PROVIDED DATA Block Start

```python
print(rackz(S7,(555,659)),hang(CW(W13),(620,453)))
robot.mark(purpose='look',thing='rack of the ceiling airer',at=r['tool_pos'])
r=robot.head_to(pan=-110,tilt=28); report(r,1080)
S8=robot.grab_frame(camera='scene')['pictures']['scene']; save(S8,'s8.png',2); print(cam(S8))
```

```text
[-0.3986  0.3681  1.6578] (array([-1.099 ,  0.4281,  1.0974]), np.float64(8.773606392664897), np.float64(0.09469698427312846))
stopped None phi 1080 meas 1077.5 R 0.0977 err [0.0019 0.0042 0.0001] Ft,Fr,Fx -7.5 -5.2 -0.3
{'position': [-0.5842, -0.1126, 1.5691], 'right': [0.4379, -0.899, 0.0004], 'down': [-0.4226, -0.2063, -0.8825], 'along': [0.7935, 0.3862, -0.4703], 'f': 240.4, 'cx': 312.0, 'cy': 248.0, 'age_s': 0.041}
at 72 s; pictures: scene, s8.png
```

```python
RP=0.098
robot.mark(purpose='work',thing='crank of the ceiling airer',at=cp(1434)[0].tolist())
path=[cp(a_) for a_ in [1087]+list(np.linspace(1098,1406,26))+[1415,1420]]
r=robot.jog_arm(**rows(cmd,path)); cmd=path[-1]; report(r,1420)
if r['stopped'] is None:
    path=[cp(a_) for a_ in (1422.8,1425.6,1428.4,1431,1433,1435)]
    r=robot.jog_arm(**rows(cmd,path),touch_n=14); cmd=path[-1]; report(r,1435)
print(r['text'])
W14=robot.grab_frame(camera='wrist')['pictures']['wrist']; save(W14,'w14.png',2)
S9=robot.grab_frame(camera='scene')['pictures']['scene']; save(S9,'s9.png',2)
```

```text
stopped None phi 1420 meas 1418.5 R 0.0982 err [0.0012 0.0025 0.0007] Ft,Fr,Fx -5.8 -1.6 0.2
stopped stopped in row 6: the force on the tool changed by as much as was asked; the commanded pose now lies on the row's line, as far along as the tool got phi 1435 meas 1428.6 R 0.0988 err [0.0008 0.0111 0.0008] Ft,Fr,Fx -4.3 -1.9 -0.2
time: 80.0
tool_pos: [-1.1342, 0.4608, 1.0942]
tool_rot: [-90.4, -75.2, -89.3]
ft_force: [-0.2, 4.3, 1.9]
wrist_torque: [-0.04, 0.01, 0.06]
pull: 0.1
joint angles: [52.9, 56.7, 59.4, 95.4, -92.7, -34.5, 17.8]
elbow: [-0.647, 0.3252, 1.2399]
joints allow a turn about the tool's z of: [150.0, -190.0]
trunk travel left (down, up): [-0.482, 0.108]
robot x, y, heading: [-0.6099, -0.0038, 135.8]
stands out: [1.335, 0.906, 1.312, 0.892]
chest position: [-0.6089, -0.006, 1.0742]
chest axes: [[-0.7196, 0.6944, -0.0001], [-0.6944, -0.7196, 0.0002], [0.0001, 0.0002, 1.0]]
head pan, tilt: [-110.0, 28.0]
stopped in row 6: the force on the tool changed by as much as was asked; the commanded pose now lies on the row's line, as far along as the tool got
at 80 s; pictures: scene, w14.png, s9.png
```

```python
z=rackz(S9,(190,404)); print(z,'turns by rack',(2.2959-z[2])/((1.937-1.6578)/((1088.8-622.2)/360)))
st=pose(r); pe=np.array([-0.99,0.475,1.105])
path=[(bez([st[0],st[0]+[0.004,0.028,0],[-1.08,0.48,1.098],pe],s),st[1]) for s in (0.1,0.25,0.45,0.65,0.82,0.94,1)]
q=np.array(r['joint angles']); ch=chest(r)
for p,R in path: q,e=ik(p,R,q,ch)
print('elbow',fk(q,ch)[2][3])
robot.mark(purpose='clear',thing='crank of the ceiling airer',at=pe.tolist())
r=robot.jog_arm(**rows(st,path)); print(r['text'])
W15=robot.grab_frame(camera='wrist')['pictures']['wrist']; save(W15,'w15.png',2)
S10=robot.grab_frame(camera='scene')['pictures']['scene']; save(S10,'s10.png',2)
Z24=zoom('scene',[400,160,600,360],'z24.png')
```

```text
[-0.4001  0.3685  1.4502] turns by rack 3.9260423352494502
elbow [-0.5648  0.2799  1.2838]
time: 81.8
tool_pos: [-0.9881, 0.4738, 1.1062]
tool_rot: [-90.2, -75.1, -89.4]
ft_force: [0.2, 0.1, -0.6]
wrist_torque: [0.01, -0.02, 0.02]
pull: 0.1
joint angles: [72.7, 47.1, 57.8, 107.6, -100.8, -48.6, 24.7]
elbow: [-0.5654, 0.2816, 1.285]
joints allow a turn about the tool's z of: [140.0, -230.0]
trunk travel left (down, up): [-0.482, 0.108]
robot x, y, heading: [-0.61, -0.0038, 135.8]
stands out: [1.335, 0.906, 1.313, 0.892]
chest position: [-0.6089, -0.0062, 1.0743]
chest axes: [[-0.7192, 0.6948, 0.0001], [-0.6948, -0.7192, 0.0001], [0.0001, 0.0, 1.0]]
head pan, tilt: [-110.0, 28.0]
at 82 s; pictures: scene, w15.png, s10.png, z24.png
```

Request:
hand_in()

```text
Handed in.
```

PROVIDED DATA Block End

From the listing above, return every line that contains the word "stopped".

stopped None phi 1080 meas 1077.5 R 0.0977 err [0.0019 0.0042 0.0001] Ft,Fr,Fx -7.5 -5.2 -0.3
if r['stopped'] is None:
stopped None phi 1420 meas 1418.5 R 0.0982 err [0.0012 0.0025 0.0007] Ft,Fr,Fx -5.8 -1.6 0.2
stopped stopped in row 6: the force on the tool changed by as much as was asked; the commanded pose now lies on the row's line, as far along as the tool got phi 1435 meas 1428.6 R 0.0988 err [0.0008 0.0111 0.0008] Ft,Fr,Fx -4.3 -1.9 -0.2
stopped in row 6: the force on the tool changed by as much as was asked; the commanded pose now lies on the row's line, as far along as the tool got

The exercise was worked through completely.